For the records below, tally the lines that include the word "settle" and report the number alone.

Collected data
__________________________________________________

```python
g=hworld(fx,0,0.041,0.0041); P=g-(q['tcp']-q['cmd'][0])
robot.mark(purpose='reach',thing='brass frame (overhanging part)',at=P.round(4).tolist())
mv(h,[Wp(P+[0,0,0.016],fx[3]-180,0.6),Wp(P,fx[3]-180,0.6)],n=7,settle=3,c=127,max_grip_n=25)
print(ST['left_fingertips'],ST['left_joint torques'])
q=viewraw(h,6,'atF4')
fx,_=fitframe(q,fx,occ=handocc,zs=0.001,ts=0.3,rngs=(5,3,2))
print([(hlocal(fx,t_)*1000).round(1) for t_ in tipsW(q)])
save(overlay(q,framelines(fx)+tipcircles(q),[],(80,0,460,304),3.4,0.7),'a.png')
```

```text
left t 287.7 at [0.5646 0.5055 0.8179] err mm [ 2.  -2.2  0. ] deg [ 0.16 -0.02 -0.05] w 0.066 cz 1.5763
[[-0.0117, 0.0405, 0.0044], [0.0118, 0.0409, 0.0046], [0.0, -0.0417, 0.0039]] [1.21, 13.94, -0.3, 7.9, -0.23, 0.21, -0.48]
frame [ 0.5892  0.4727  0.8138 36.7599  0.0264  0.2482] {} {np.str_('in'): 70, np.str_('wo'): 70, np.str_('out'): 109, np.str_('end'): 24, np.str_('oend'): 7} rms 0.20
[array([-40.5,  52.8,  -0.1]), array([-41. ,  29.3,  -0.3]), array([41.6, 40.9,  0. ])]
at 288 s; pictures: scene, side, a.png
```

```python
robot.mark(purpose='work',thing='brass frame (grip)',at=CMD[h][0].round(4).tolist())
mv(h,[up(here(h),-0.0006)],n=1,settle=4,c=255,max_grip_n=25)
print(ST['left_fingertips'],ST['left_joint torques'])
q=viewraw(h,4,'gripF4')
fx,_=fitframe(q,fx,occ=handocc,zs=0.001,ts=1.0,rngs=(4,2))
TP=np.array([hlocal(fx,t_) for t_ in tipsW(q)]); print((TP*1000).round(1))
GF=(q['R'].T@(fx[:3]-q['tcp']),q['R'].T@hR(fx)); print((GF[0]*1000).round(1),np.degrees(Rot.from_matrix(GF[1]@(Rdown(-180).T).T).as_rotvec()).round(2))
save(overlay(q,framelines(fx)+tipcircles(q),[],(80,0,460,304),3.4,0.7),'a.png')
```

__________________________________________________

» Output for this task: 2